− Ничего себе, − ошеломленно произнесла Кая.

− Думаю, вам можно не говорить, адептка, что о том, свидетелем чего вы только что стали, не стоит рассказывать кому бы ты ни было.

− Конечно, − без промедления согласилась Кая. − Я никому не расскажу.

− И, напротив, − продолжил Тамир, − Не стоит скрывать причину ваших слез, Каэрин. Я настаиваю.

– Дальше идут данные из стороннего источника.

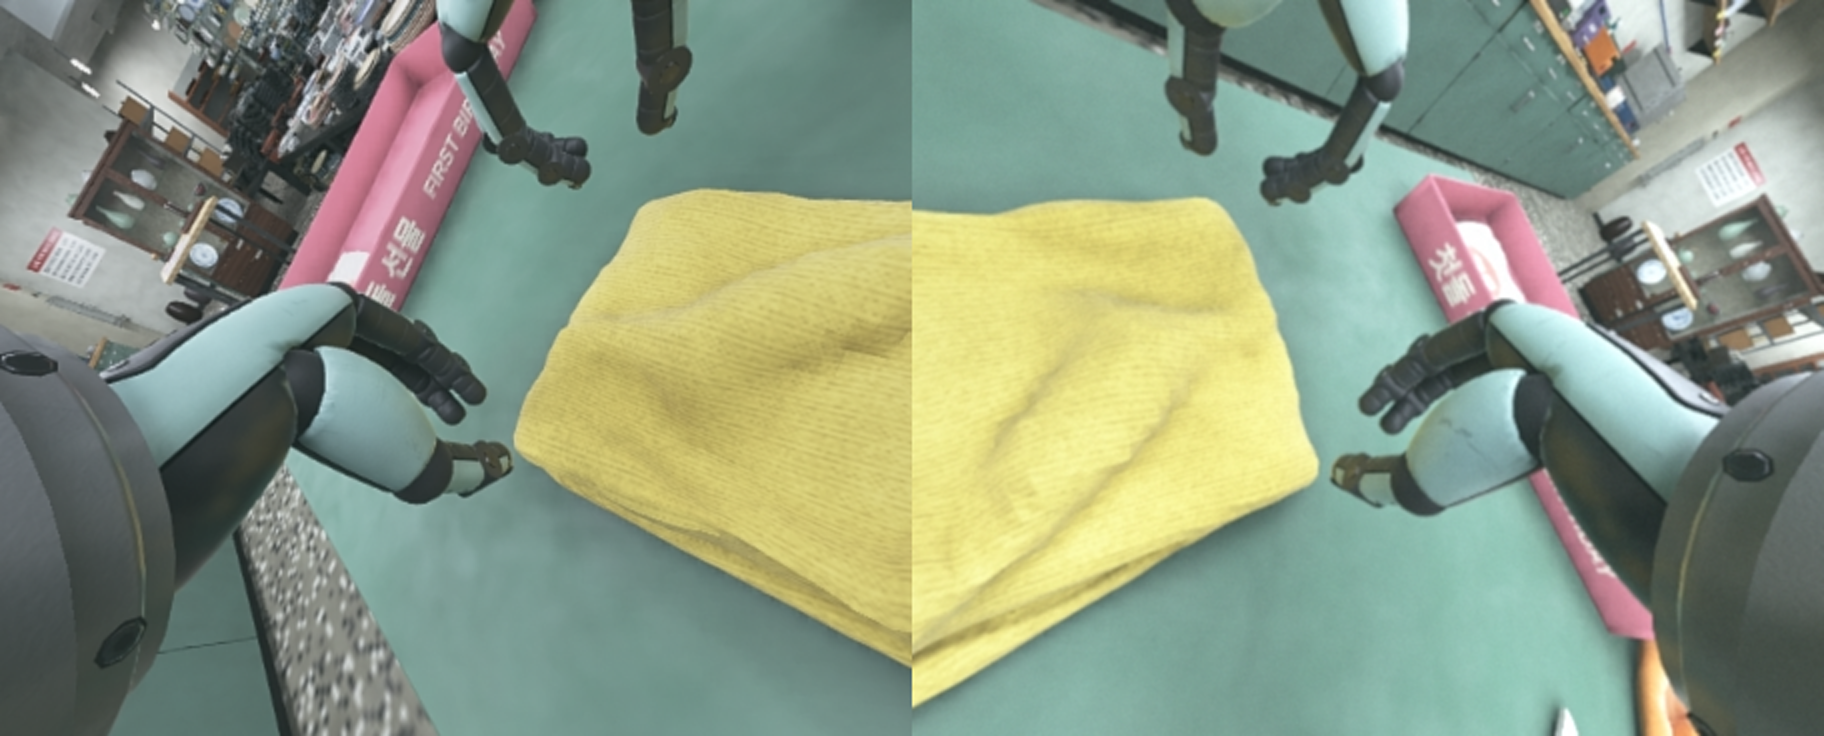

− Кая, − я сделала несколько шагов вперед, подходя к девушке. − Я думаю, что магистр Орин прав. Если ты расскажешь, что произошло, то он сможет помочь тебе. Или… ты думаешь, что ему нельзя доверять?

− Я уже не знаю, кому верить − тяжело вздохнула Кая.

− Не будет ли наглостью с моей стороны предложить выпить чаю? − неожиданно задал вопрос Тамир. − У меня как раз есть с собой кое-что подходящее случаю, − он жестом фокусника извлек из кармана небольшую коробочку. − Трюфели с мятой, между прочим, − добавил он.

− Страшно вкусно, − заметила Кая. − И такой же страшный деликатес. Во всяком случае, здесь, в Руаде.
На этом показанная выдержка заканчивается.